Awkward Art Histories: Which forms of memorial best commemorate the Holocaust?

30 September 2016

Awkward Art Histories: Which forms of memorial best commemorate the Holocaust?

Friday 30th September, 7pm

The first Awkward Art History by Art Historian Sue Ecclestone – Sue will lead us through some of the more sensitive subjects of art historical discourse not usually discussed in mainstream art historical lectures.

Which forms of memorial best commemorate the Holocaust?

The collective commemoration of the dead is part of most communities’ public landscape. How we remember those dead varies from nation to nation, religion to religion and conflict to conflict and takes many forms. Most of these memorials are highly visible and usually take the form of plaques or sculptures bearing a list of names; the sculptures are often figurative. The design of memorials are also influenced by, among other things, location and commissioning and have a tendency to be obvious in their intention while prescribing how the beholder should feel or behave, thus influencing the way they remember the dead: they engage the viewer while manipulating their feelings.

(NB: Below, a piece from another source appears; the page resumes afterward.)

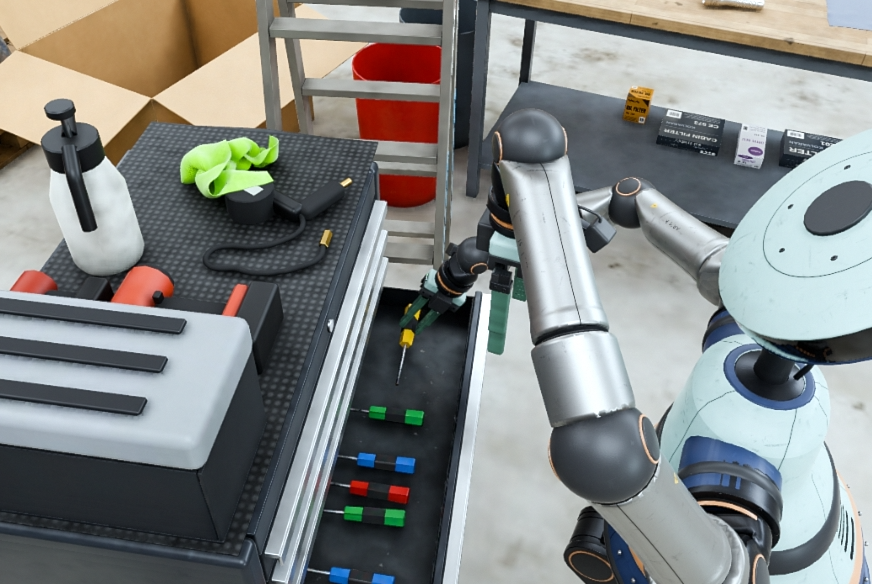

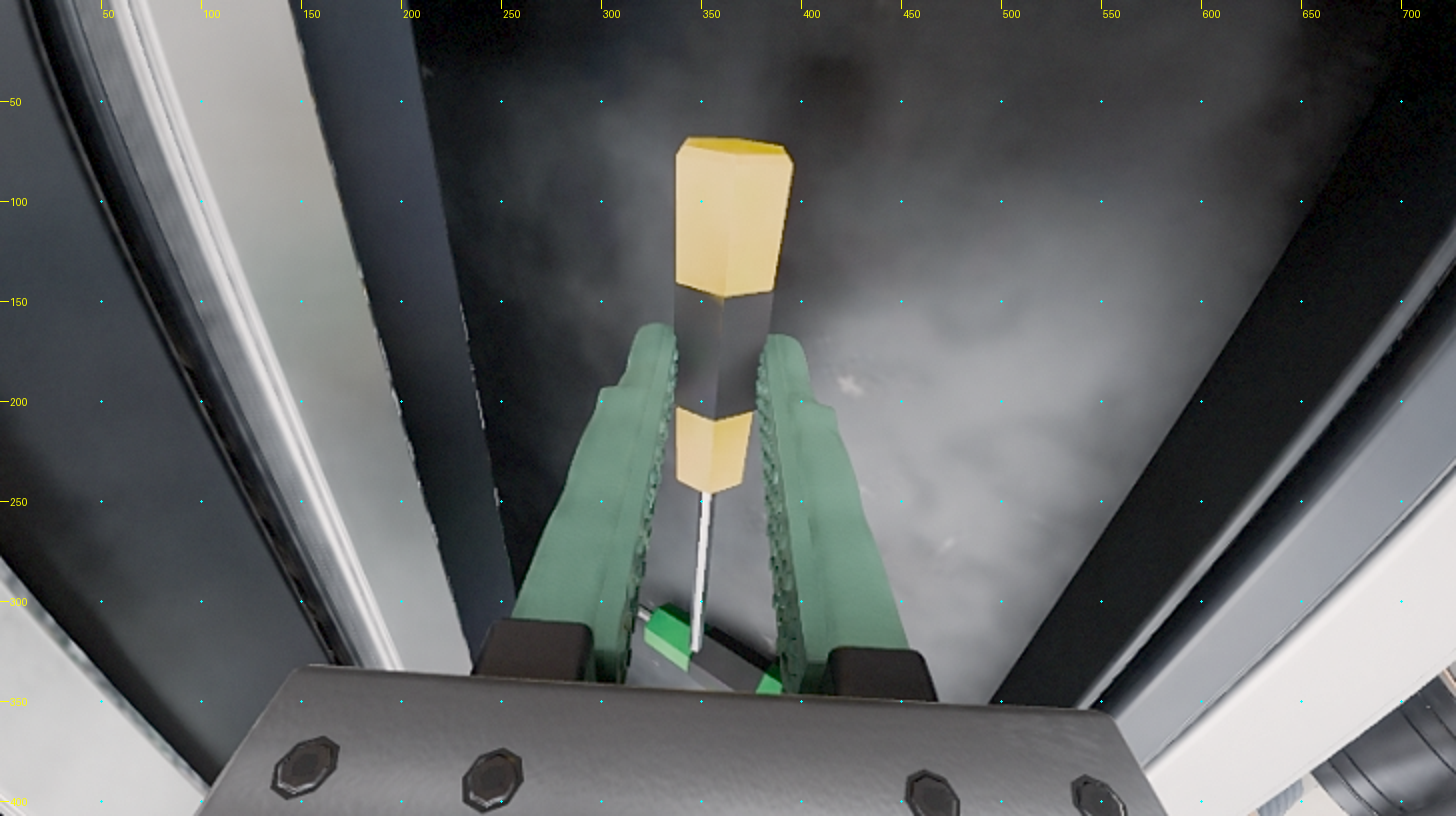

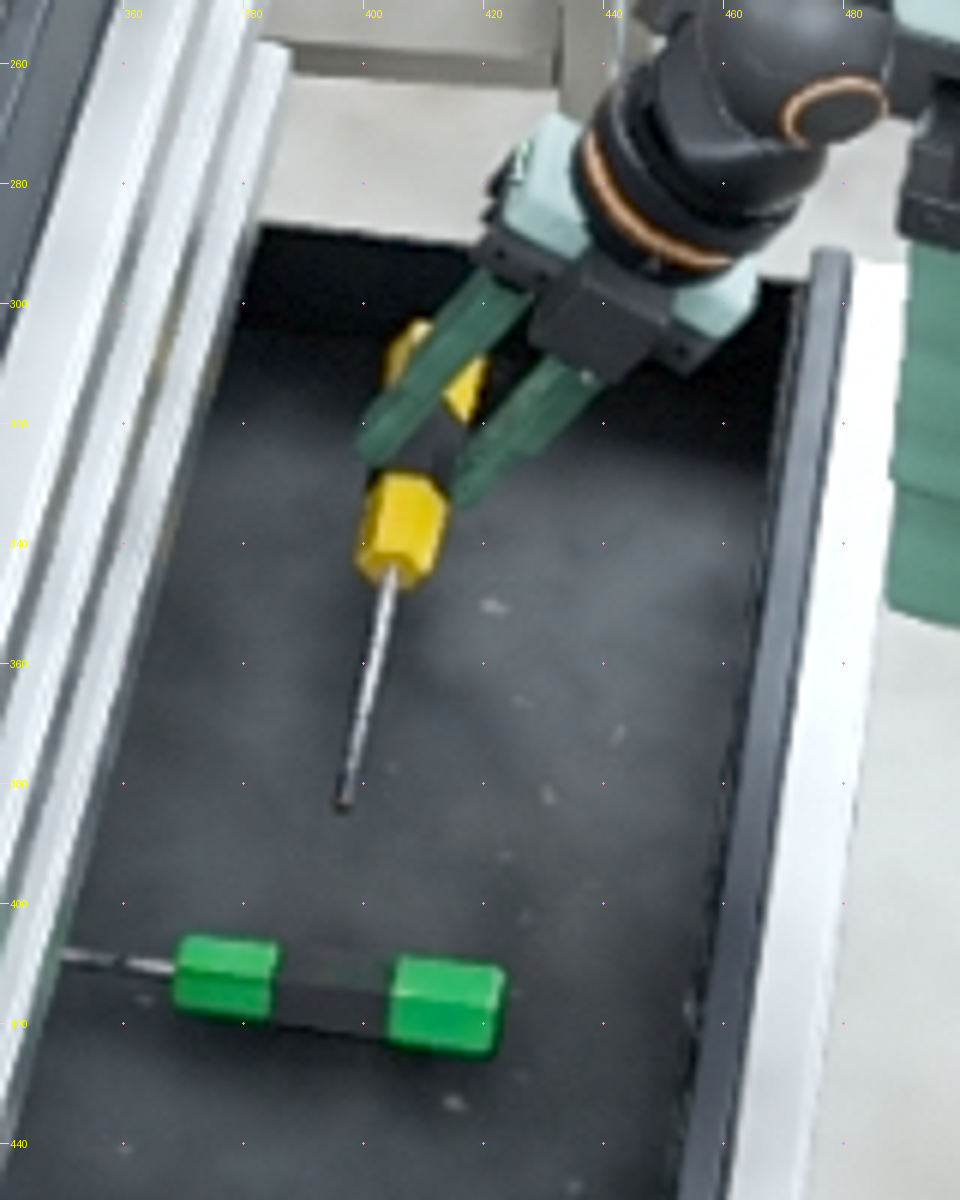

Most memorials aim to honour those who died in the service of their country. However, many innocent victims die during conflicts of war and it is the attempt to honour the memory of around eleven million people in the Holocaust under the regime in Nazi Germany that we shall address in this talk. In most cases there are no graves for these people, many reduced to ash, and in the past few decades attempts have been made to provide places to commemorate those lost in the Holocaust while offering consolation and healing to those involved in other ways, both directly and indirectly. If the purpose of a memorial to the dead is not only to remember their presence in life, but to warn future generations of the dangers (among many others) of dictatorship, war and genocide, how does one begin to design such a monument?